In 1971, Dylan makes his only live stage performance from 1969 to 1974 on the behest of George Harrison at The Concert for Bangladesh. Harrison himself is appearing live for the first time since the Beatles broke-up. His close friend, Eric Clapton, enthralls the audience with the first live performance of Harrison’s “While My Guitar Gently Weeps” (#135) on a hollowbody Gibson Super 400. He would later agree that he would have preferred a solid-body, like the Les Paul he gifted to Harrison after recording The White Album, or perhaps like his more famous gift – the Fender Lead II that started the Hard Rock collection in 1979.
Dylan writes “Knockin’ on Heaven’s Door” (#190) with the repeated pattern G-D-Am7-Am7 and G-D-C-C in 1972, which becomes one of the most covered songs of all time, including famous renditions by Bob Marley, Eric Clapton, Grateful Dead and Roger Waters. A band called Guns N’ Roses starts covering the song in live performances in 1987, which once spurs Harrison to quip “There’s only three chords in it, but they managed to get one of them wrong.”
A year later, in 1988, Dylan is inducted into The Rock and Roll Hall of Fame by another musician John Hammond discovered, whose first album Lester Bangs critiqued dismissively with the words ”...he wrote like Bob Dylan.”. Bangs was not a Dylan fan, but the musician was. In his induction speech, he said “The first time I heard Bob Dylan, I was in the car with my mother listening to WMCA, and on came that snare shot that sounded like somebody had kicked open the door to your mind”. Critic Peter Knobler wrote of him singing “with a freshness and urgency I haven’t heard since I was rocked by Like a Rollin’ Stone.” Known to many simply as The Boss, the musician sold 15 million copies of his ‘84 hit Born in the USA (#85).

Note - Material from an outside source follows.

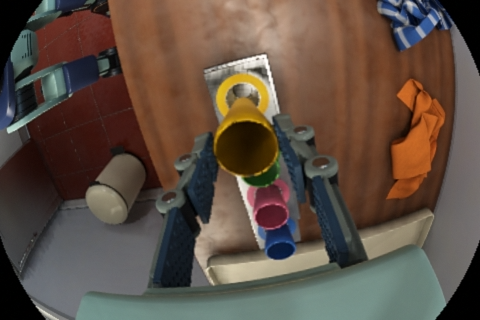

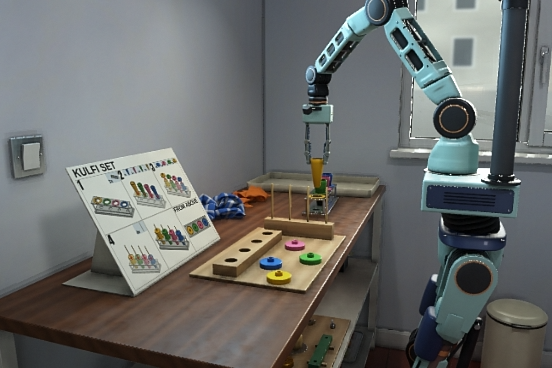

The same year, at Dylan’s home studio, he teams up with Harrison and other greats to form The Travelling Wilburys and record together till 1990. Introduced by the words “We waited twenty-five years to hear this – Ladies and gentleman, Mr. Bob Dylan”, he performs at the 25th Anniversary of Woodstock in 1994, along with ’69 performers The Band and Crosby, Stills and Nash.

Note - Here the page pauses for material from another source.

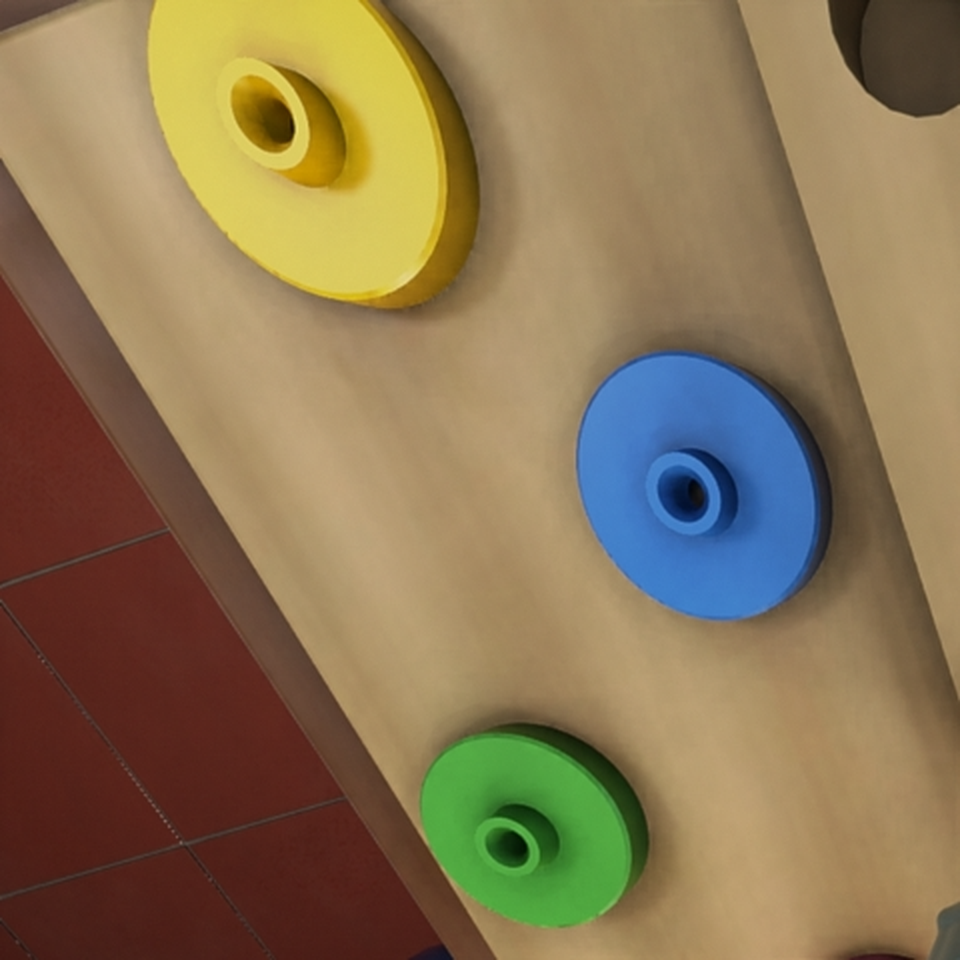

The man who didn’t like to be called a poet would be nominated for the Nobel Prize in Literature seven years running from 1997-2002. He would never receive it.
In 2004, Rolling Stone Magazine releases a special collector’s issue titled “The 500 Greatest Songs of All Time”. The song Bob Dylan closed the 1965 ‘Judas’ performance with on his Stratocaster is named the Greatest Song of All Time at #1. His erstwhile fan and critic, Griel Marcus releases a book the next year which is a tribute to and biography of the song, which he claims drew a line after which “the world was not quite the same”. It is 2005. And I have begun a journey that would culminate three years later. On the 3rd of September.